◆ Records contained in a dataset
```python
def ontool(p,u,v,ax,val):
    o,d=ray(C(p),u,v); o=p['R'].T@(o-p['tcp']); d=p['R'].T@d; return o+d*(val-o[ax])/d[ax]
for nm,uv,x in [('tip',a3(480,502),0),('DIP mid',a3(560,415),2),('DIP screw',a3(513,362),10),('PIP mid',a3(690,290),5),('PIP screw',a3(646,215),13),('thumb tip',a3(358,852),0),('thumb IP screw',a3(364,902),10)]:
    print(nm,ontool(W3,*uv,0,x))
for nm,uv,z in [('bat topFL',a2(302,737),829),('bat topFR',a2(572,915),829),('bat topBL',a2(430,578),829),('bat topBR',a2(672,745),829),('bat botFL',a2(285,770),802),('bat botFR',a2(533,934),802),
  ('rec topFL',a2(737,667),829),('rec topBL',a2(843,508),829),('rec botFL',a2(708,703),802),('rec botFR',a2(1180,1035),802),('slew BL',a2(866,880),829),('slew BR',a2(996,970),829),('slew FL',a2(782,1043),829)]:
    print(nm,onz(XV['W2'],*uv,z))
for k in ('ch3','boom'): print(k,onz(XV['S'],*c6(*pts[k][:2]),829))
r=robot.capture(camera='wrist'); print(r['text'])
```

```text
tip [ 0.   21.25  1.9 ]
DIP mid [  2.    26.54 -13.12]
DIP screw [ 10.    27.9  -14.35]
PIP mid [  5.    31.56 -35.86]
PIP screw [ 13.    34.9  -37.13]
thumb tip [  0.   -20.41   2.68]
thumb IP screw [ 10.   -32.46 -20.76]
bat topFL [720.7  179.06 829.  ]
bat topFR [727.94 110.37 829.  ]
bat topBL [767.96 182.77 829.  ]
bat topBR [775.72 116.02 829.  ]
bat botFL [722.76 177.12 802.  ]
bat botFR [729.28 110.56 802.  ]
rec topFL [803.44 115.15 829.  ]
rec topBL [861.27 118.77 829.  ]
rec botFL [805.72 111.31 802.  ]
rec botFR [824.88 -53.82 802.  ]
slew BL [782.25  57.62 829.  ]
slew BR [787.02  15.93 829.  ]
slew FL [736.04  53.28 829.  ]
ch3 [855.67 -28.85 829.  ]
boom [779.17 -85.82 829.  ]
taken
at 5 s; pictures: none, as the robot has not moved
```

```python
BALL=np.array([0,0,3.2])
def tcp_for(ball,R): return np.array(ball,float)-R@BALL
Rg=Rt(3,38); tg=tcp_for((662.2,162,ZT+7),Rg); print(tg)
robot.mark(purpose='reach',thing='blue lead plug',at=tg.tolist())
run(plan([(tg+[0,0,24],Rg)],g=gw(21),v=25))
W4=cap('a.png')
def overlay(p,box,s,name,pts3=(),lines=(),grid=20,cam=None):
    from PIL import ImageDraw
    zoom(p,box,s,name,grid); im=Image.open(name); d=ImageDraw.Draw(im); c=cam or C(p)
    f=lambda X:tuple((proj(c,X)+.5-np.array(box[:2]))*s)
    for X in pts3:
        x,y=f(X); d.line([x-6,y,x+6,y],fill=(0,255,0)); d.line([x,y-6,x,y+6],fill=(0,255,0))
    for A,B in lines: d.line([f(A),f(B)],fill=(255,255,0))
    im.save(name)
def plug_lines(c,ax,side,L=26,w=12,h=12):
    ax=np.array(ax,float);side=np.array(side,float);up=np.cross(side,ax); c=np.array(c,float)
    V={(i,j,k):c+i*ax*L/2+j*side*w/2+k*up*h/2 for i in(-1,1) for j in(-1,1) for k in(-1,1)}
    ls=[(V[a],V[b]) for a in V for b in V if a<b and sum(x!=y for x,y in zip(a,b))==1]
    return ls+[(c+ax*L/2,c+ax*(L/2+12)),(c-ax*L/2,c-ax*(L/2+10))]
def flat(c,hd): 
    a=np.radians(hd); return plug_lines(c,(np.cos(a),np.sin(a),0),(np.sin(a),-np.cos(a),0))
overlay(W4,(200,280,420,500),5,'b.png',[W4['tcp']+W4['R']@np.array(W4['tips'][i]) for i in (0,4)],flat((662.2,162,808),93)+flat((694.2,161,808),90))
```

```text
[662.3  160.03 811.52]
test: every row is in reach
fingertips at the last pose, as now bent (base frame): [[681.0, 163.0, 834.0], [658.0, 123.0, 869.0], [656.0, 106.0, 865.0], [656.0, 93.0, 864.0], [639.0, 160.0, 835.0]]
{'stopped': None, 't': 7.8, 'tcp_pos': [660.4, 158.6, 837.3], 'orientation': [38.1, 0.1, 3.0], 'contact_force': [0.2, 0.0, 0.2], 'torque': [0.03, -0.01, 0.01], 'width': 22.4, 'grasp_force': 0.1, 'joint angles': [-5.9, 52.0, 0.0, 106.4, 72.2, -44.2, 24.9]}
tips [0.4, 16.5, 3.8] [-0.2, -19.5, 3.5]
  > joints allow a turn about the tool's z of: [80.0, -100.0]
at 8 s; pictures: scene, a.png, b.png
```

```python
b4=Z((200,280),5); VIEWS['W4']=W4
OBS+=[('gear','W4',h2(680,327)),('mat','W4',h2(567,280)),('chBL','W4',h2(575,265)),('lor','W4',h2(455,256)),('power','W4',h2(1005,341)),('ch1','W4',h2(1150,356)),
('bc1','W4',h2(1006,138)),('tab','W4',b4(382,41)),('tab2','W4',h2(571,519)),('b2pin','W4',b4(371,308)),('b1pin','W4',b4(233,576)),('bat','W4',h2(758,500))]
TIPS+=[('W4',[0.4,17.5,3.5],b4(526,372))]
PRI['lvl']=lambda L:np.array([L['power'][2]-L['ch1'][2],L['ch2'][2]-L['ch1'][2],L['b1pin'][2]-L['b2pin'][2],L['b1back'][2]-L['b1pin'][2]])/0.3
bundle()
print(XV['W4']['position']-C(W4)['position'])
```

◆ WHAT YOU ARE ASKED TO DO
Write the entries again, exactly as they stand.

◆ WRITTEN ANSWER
```python
def ontool(p,u,v,ax,val):
    o,d=ray(C(p),u,v); o=p['R'].T@(o-p['tcp']); d=p['R'].T@d; return o+d*(val-o[ax])/d[ax]
for nm,uv,x in [('tip',a3(480,502),0),('DIP mid',a3(560,415),2),('DIP screw',a3(513,362),10),('PIP mid',a3(690,290),5),('PIP screw',a3(646,215),13),('thumb tip',a3(358,852),0),('thumb IP screw',a3(364,902),10)]:
    print(nm,ontool(W3,*uv,0,x))
for nm,uv,z in [('bat topFL',a2(302,737),829),('bat topFR',a2(572,915),829),('bat topBL',a2(430,578),829),('bat topBR',a2(672,745),829),('bat botFL',a2(285,770),802),('bat botFR',a2(533,934),802),
  ('rec topFL',a2(737,667),829),('rec topBL',a2(843,508),829),('rec botFL',a2(708,703),802),('rec botFR',a2(1180,1035),802),('slew BL',a2(866,880),829),('slew BR',a2(996,970),829),('slew FL',a2(782,1043),829)]:
    print(nm,onz(XV['W2'],*uv,z))
for k in ('ch3','boom'): print(k,onz(XV['S'],*c6(*pts[k][:2]),829))
r=robot.capture(camera='wrist'); print(r['text'])
```

```text
tip [ 0.   21.25  1.9 ]
DIP mid [  2.    26.54 -13.12]
DIP screw [ 10.    27.9  -14.35]
PIP mid [  5.    31.56 -35.86]
PIP screw [ 13.    34.9  -37.13]
thumb tip [  0.   -20.41   2.68]
thumb IP screw [ 10.   -32.46 -20.76]
bat topFL [720.7  179.06 829.  ]
bat topFR [727.94 110.37 829.  ]
bat topBL [767.96 182.77 829.  ]
bat topBR [775.72 116.02 829.  ]
bat botFL [722.76 177.12 802.  ]
bat botFR [729.28 110.56 802.  ]
rec topFL [803.44 115.15 829.  ]
rec topBL [861.27 118.77 829.  ]
rec botFL [805.72 111.31 802.  ]
rec botFR [824.88 -53.82 802.  ]
slew BL [782.25  57.62 829.  ]
slew BR [787.02  15.93 829.  ]
slew FL [736.04  53.28 829.  ]
ch3 [855.67 -28.85 829.  ]
boom [779.17 -85.82 829.  ]
taken
at 5 s; pictures: none, as the robot has not moved
```

```python
BALL=np.array([0,0,3.2])
def tcp_for(ball,R): return np.array(ball,float)-R@BALL
Rg=Rt(3,38); tg=tcp_for((662.2,162,ZT+7),Rg); print(tg)
robot.mark(purpose='reach',thing='blue lead plug',at=tg.tolist())
run(plan([(tg+[0,0,24],Rg)],g=gw(21),v=25))
W4=cap('a.png')
def overlay(p,box,s,name,pts3=(),lines=(),grid=20,cam=None):
    from PIL import ImageDraw
    zoom(p,box,s,name,grid); im=Image.open(name); d=ImageDraw.Draw(im); c=cam or C(p)
    f=lambda X:tuple((proj(c,X)+.5-np.array(box[:2]))*s)
    for X in pts3:
        x,y=f(X); d.line([x-6,y,x+6,y],fill=(0,255,0)); d.line([x,y-6,x,y+6],fill=(0,255,0))
    for A,B in lines: d.line([f(A),f(B)],fill=(255,255,0))
    im.save(name)
def plug_lines(c,ax,side,L=26,w=12,h=12):
    ax=np.array(ax,float);side=np.array(side,float);up=np.cross(side,ax); c=np.array(c,float)
    V={(i,j,k):c+i*ax*L/2+j*side*w/2+k*up*h/2 for i in(-1,1) for j in(-1,1) for k in(-1,1)}
    ls=[(V[a],V[b]) for a in V for b in V if a<b and sum(x!=y for x,y in zip(a,b))==1]
    return ls+[(c+ax*L/2,c+ax*(L/2+12)),(c-ax*L/2,c-ax*(L/2+10))]
def flat(c,hd): 
    a=np.radians(hd); return plug_lines(c,(np.cos(a),np.sin(a),0),(np.sin(a),-np.cos(a),0))
overlay(W4,(200,280,420,500),5,'b.png',[W4['tcp']+W4['R']@np.array(W4['tips'][i]) for i in (0,4)],flat((662.2,162,808),93)+flat((694.2,161,808),90))
```

```text
[662.3  160.03 811.52]
test: every row is in reach
fingertips at the last pose, as now bent (base frame): [[681.0, 163.0, 834.0], [658.0, 123.0, 869.0], [656.0, 106.0, 865.0], [656.0, 93.0, 864.0], [639.0, 160.0, 835.0]]
{'stopped': None, 't': 7.8, 'tcp_pos': [660.4, 158.6, 837.3], 'orientation': [38.1, 0.1, 3.0], 'contact_force': [0.2, 0.0, 0.2], 'torque': [0.03, -0.01, 0.01], 'width': 22.4, 'grasp_force': 0.1, 'joint angles': [-5.9, 52.0, 0.0, 106.4, 72.2, -44.2, 24.9]}
tips [0.4, 16.5, 3.8] [-0.2, -19.5, 3.5]
  > joints allow a turn about the tool's z of: [80.0, -100.0]
at 8 s; pictures: scene, a.png, b.png
```

```python
b4=Z((200,280),5); VIEWS['W4']=W4
OBS+=[('gear','W4',h2(680,327)),('mat','W4',h2(567,280)),('chBL','W4',h2(575,265)),('lor','W4',h2(455,256)),('power','W4',h2(1005,341)),('ch1','W4',h2(1150,356)),
('bc1','W4',h2(1006,138)),('tab','W4',b4(382,41)),('tab2','W4',h2(571,519)),('b2pin','W4',b4(371,308)),('b1pin','W4',b4(233,576)),('bat','W4',h2(758,500))]
TIPS+=[('W4',[0.4,17.5,3.5],b4(526,372))]
PRI['lvl']=lambda L:np.array([L['power'][2]-L['ch1'][2],L['ch2'][2]-L['ch1'][2],L['b1pin'][2]-L['b2pin'][2],L['b1back'][2]-L['b1pin'][2]])/0.3
bundle()
print(XV['W4']['position']-C(W4)['position'])
```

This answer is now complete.